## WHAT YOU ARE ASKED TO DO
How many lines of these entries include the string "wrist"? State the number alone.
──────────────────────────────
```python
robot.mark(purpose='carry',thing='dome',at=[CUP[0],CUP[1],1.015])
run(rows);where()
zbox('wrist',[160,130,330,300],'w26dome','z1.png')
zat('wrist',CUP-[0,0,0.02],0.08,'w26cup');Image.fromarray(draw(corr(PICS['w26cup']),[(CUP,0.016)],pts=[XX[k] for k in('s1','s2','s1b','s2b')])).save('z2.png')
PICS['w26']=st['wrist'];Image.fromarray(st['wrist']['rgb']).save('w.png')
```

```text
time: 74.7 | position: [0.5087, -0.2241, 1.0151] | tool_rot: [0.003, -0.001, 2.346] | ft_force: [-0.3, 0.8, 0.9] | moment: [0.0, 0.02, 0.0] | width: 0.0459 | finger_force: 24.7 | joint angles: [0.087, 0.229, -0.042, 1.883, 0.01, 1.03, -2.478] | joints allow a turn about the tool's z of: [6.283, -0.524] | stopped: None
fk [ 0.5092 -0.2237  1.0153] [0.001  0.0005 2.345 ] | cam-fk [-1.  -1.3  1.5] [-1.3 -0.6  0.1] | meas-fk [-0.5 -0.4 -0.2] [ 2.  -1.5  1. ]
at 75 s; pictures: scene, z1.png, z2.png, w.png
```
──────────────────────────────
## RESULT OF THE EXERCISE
3